Часть 9

                Часть 9


                Если человек интересуется искусством,
                значит, ему не удалась жизнь.
                Из фазиных афоризмов



     Я нашпигована афоризмами, как Лизина колбаса. Ах, как Лиза готовит колбасу! Сообщаю старый немецкий рецепт: в кишку животного, не знаю уж какого и, как, сбалансировано, заталкиваются рубленое мясо, рубленый картофель и рубленый лук. Если кому-то послышалось «нарезанное», то, повторяю – рубленое. Мы спали, мы не видели, и нам ту машинку чудодейственную не показали, которая сама кишки на кулак мотает, а в селе Осаново, в Северном Казахстане,  сто лет назад это вручную делали. Оказывается, Лиза была не из семьи военнопленных немцев, как мне представлялось еще восемь лет назад, и не из семьи беженцев, и даже не из семьи эмигрантов, она была из семьи добровольных переселенцев-немцев, которым Екатерина П триста лет назад казахстанские степи подарила.
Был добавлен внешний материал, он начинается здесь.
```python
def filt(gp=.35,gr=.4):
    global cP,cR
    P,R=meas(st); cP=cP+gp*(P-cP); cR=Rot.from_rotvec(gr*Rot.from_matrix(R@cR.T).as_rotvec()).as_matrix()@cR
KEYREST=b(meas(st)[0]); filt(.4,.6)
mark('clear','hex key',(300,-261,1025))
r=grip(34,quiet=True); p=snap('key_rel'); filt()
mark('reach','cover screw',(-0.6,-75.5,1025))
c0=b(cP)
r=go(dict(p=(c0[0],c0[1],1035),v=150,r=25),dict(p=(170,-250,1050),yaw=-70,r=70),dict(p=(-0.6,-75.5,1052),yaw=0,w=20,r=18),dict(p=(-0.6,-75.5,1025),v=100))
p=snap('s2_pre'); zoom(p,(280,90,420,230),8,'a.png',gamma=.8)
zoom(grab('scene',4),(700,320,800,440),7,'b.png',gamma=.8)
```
Это легендарное село Осаново было чистой воды немецкой слободой, там все разговаривали по-немецки, даже когда организовывались колхозы. Мать Лизы вкалывала на колхозной ниве с утра до ночи, а маленькая Лиза была на руках бабки-немки. Бабка ее и языку обучила, походя, литературному немецкому, на котором разговаривал Гейне, и рецептам старинным, истинно-арийским, в которые входит приготовление домашней колбасы.
     Мы с мамкой сидели, разинув рты, когда проснулись и выползли на кухню. Шел третий день нашего пребывания на немецкой земле. Лиза из той кухни три дня не вылезала. Сначала о кухне. На окне шторы небесной красоты и орхидея в горшке на подоконнике. Ни пылинки, ни лишней бумажки, кроме моих афоризмов, выписанных из книжки, подаренной Сашкой-фазой, на оберточную бумагу.
     - Так как говоришь, мы работаем, чтобы заработать? – спрашивает Лиза, краем глаза контролируя плиту.  В духовке, видимой за прозрачным стеклом, свернувшись, как наевшийся удав, и разбухая, как  удав переевший, скворчит знаменитая колбаса.
     - Да, а для того, чтобы разбогатеть – нужно придумать что-то другое, - подхватываю я, и мы смеемся.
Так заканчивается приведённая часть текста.